Owen, un habitué des villages, est un nerd de l'informatique qui devient prospère en aidant la révolution informatique sur son chemin, alors qu'elle s'élève de son premier éclat atomique dans les années 50 pour sombrer avec 'l'étouffement boueux du cyberespace' - les mots d'Updike - - dans le nouveau siècle. « Une prolifération pratiquement infinie d'e-mails, de pornographie, de pourriels, de données à moitié cuites, de photos et de vidéos numériques, de musique piratée – toutes les ordures importunes et démotiques qui, dans la jeunesse d'Owen, étaient principalement confinées au support imprimé, aux ballots de journaux, magazines, catalogues et dépliants recyclables. . . . Dans l'ingénierie comme dans les arts, l'heure de l'aube, avant que tout le monde, sauf quelques-uns, ne s'endorme encore des possibilités, est l'heure des sauts de création.
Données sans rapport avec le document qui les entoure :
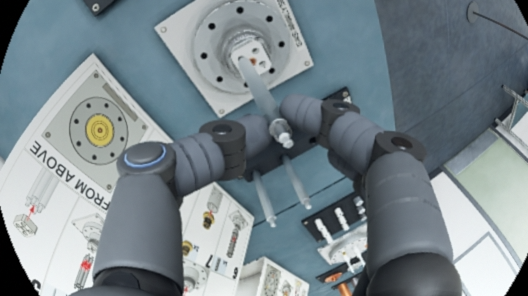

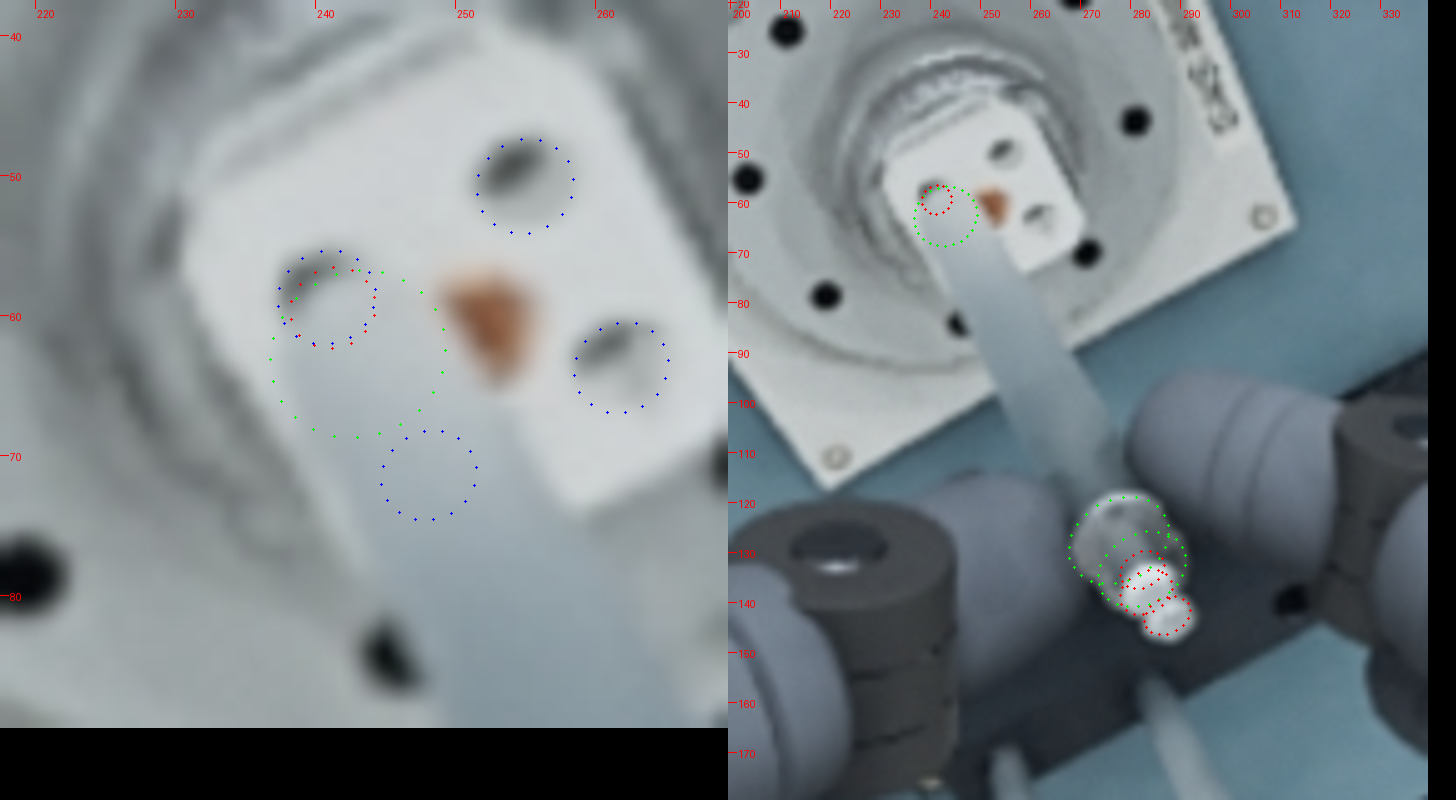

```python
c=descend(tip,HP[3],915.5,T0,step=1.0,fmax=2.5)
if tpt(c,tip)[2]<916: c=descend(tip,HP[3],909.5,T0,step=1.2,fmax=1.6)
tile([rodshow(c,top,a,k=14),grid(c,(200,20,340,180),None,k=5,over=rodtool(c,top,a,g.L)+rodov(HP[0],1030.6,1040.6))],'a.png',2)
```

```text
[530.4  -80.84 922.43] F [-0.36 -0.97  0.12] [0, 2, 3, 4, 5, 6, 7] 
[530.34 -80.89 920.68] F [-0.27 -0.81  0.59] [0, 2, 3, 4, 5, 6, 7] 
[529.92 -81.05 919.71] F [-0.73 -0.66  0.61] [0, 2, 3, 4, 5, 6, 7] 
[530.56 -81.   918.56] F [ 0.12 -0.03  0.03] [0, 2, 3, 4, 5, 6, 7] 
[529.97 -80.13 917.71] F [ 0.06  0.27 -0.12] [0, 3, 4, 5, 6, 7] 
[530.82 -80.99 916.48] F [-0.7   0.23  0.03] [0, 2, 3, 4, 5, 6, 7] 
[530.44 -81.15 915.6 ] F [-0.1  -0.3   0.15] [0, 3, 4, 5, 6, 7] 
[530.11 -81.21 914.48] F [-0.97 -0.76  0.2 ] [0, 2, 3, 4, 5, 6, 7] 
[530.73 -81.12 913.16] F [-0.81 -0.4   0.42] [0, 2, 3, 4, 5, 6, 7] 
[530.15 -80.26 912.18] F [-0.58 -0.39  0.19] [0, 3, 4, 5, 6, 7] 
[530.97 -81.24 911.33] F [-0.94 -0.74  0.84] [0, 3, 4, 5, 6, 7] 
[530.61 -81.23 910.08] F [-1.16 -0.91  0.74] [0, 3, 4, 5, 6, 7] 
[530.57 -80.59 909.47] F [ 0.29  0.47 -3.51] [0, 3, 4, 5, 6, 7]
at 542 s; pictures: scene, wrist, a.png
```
Si Owen ne pense pas, ne ressent pas ou ne voit pas ce que nous attendons d'un obsédé informatique, mais a la générosité et la sensibilité plus typiques d'un écrivain, qu'il en soit ainsi. C'est la voie d'Updike, et qui sommes-nous pour nous quereller ? Dans les quatre premiers romans de Rabbit, qui a jamais cru que Harry Angstrom était quelqu'un d'autre qu'Updike prétendant être une star du basket-ball ? La vie ordinaire, autre que celle de l'écrivain, a-t-elle été si riche en vertus et en vices ?
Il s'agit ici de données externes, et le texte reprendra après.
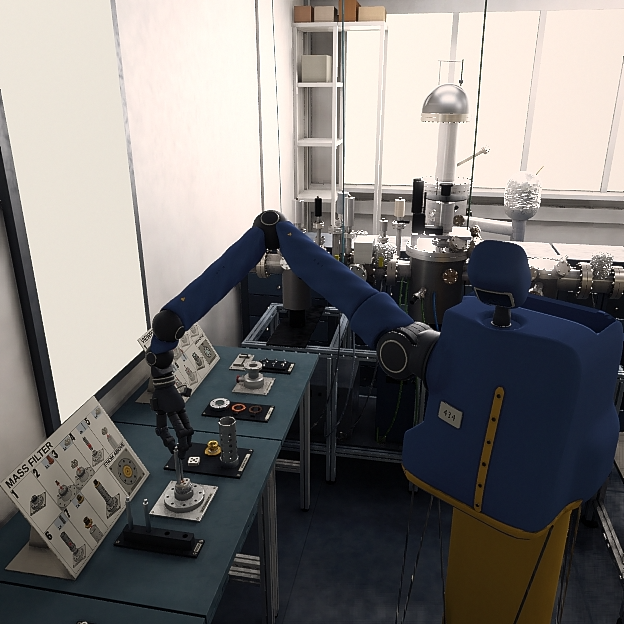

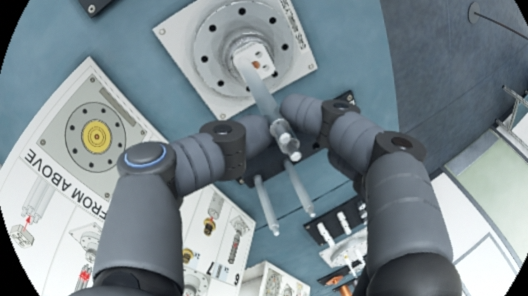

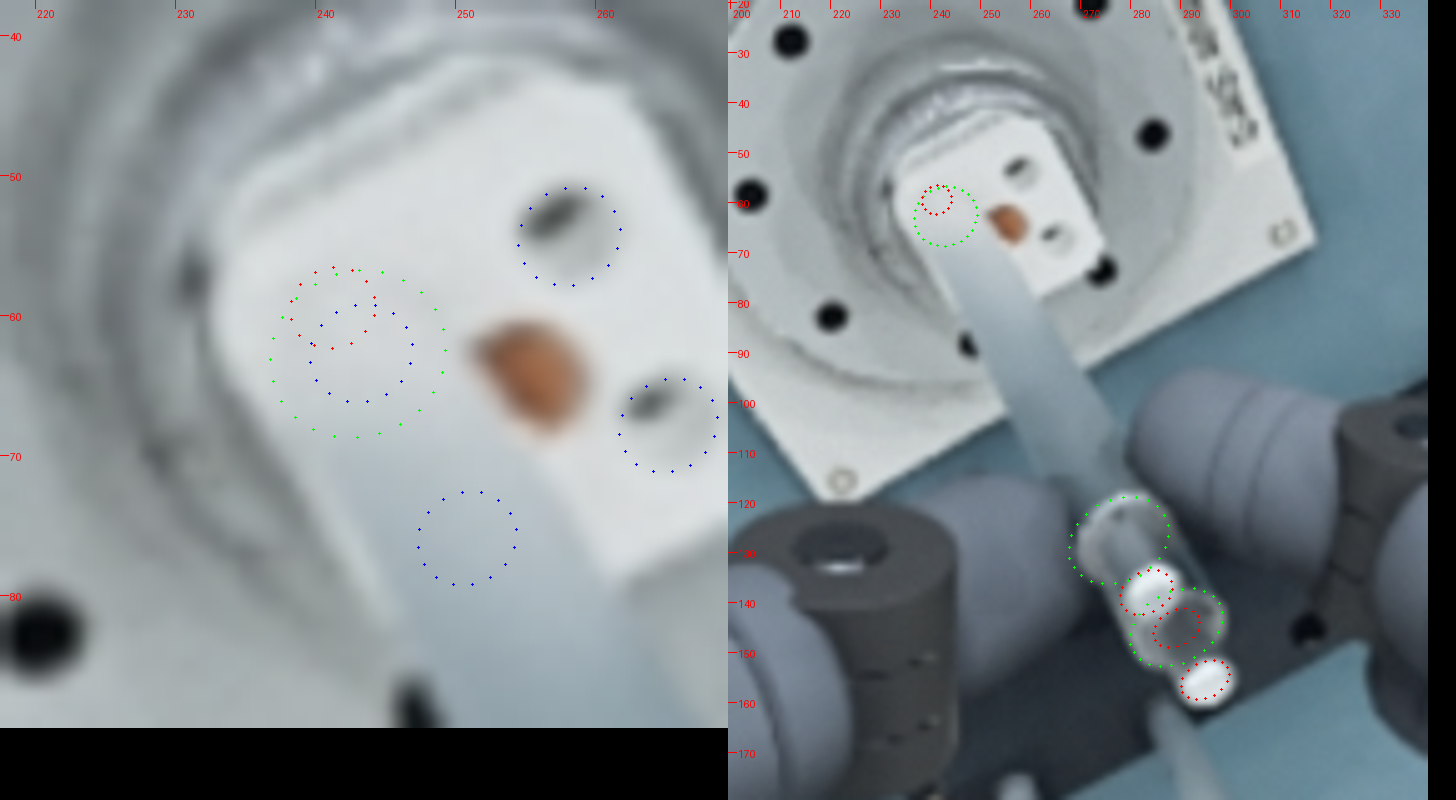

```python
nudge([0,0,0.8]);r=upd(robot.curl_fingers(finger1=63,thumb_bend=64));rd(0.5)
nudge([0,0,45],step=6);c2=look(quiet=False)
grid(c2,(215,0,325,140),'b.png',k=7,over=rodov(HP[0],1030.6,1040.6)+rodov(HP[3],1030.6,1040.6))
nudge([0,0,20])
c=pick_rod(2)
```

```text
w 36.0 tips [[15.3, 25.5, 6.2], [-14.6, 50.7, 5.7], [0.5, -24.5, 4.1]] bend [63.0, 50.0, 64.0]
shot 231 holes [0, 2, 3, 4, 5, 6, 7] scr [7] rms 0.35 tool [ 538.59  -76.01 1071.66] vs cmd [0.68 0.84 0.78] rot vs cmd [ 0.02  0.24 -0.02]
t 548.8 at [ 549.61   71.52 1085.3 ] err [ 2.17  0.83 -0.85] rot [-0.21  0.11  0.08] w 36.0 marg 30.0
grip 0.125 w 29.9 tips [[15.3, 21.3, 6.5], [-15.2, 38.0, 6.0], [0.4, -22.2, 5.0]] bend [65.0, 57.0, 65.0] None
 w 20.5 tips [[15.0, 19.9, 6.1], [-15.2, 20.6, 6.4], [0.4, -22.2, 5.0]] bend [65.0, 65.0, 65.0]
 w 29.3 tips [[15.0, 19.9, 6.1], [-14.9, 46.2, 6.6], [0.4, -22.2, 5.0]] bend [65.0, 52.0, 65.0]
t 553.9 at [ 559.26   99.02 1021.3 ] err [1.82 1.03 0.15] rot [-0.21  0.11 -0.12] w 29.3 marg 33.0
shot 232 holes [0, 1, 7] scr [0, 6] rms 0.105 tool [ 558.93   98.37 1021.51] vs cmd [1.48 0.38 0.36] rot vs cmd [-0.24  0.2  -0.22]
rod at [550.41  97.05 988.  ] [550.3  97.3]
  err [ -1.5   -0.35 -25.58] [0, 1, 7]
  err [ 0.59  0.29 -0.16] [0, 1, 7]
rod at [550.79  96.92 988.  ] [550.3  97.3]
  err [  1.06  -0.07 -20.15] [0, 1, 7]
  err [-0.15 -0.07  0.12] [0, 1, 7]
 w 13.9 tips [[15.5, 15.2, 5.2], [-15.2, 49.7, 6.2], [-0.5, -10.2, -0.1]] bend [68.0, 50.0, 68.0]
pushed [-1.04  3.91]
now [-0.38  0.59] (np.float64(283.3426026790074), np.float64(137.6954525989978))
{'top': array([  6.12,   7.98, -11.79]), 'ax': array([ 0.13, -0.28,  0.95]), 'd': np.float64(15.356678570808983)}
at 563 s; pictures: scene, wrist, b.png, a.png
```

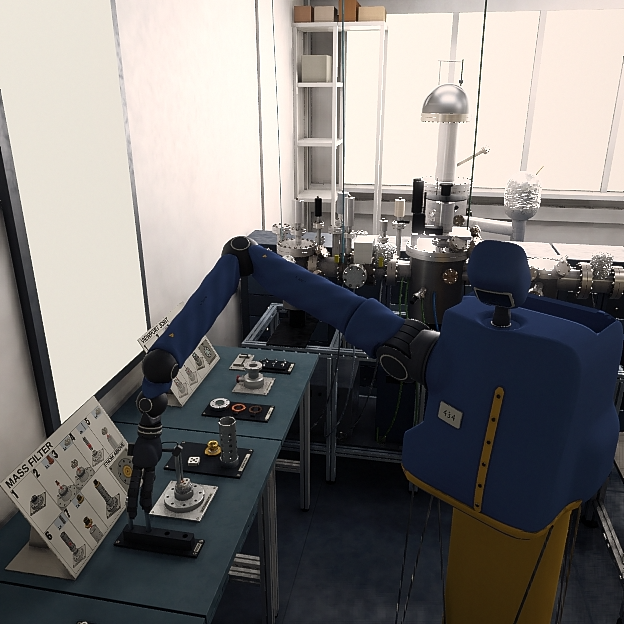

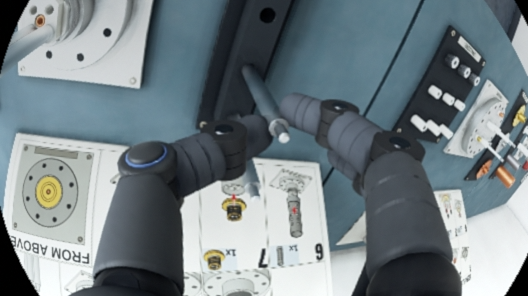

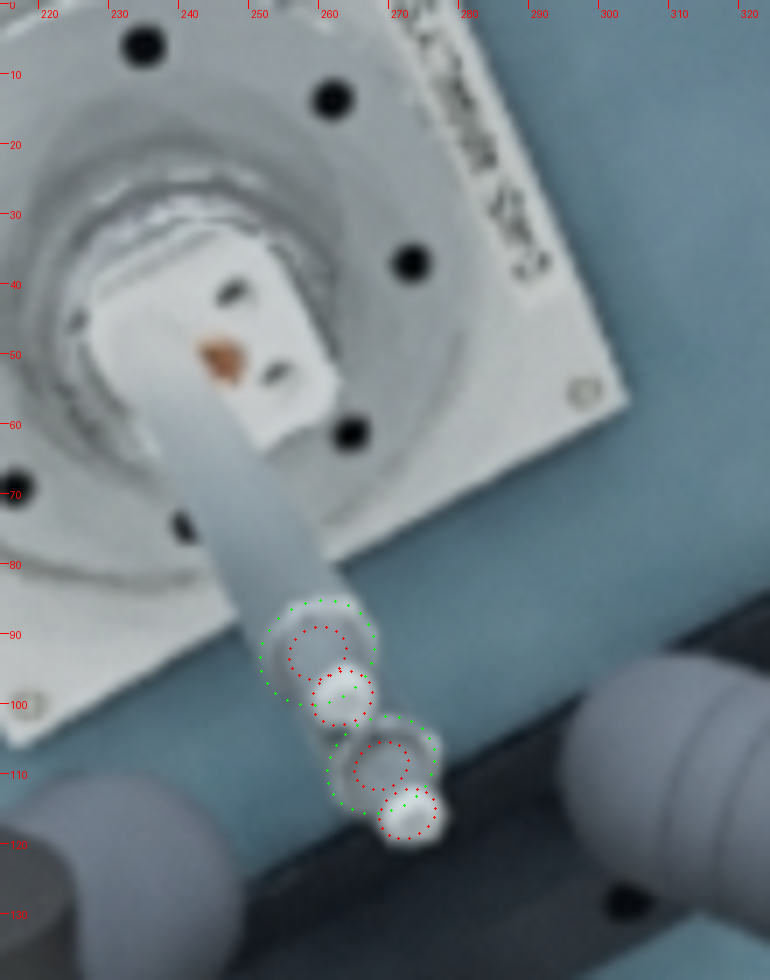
Les femmes des villages voyagent avec Owen sur son chemin dans la vie. Elsie, Alissa, Vanessa, Karen, Faye, Jacqueline, Antoinette et Mirabella -- chemisées entre les épouses Phyllis et Julia. Owen aime les femmes pour leurs faiblesses, pour leurs défauts, leur accumulation de blessures, autant que pour leur capacité à exciter sexuellement, ce qui explique sans doute pourquoi il réussit si bien dans les enjeux amoureux. Quelle femme n'aime pas un homme qui « s'intéresse » ? «Il a étudié [Patricia] de côté. Son profil montrait une rose irritée au niveau des narines et une mâchoire en dessous qui laissait sa lèvre supérieure charnue saillir comme si elle était pensive. Il sentit en elle le craquement d'un vieux chagrin, comme le bord ébréché d'une tasse de thé sur sa langue. La mort peut réclamer Phyllis, mère de ses quatre enfants, mais Julia, la femme du vicaire, est là prête à prendre le relais, avec ses murmures amoureux et ses attentions domestiques légèrement irritantes. Owie a bien fait dans le monde : le bourdonnement respectueux des villages efface scandale et remords.

qui sont les frères warner

Mais pour Owie, c'était plus excitant, plus tendre, les affections plus durables, à l'époque où Phyllis et lui étaient jeunes et courtisaient. Ainsi Updike décrit les minuties de sa première chair : « les côtés intérieurs bleutés de ses bras, tournés docilement vers le haut, et l'arrière de ses cuisses, ses doigts enroulés pour gratter légèrement la chair de poule avec ses ongles ». Le mot-clé ici est, je suppose, « soumis ». Autrefois, les femmes l'étaient ; maintenant ils ne le sont plus. Ceux qui trouvent l'idée de la soumission féminine au masculin déplaisante sont d'un nouveau monde - ils n'auront pas vécu l'histoire sexuelle de notre temps comme Updike l'a fait, ni savouré ses plaisirs érotiques. S'ils l'ont fait, ils pardonneront. *

Le nouveau roman de Fay Weldon, « Mantrapped », sera publié en décembre.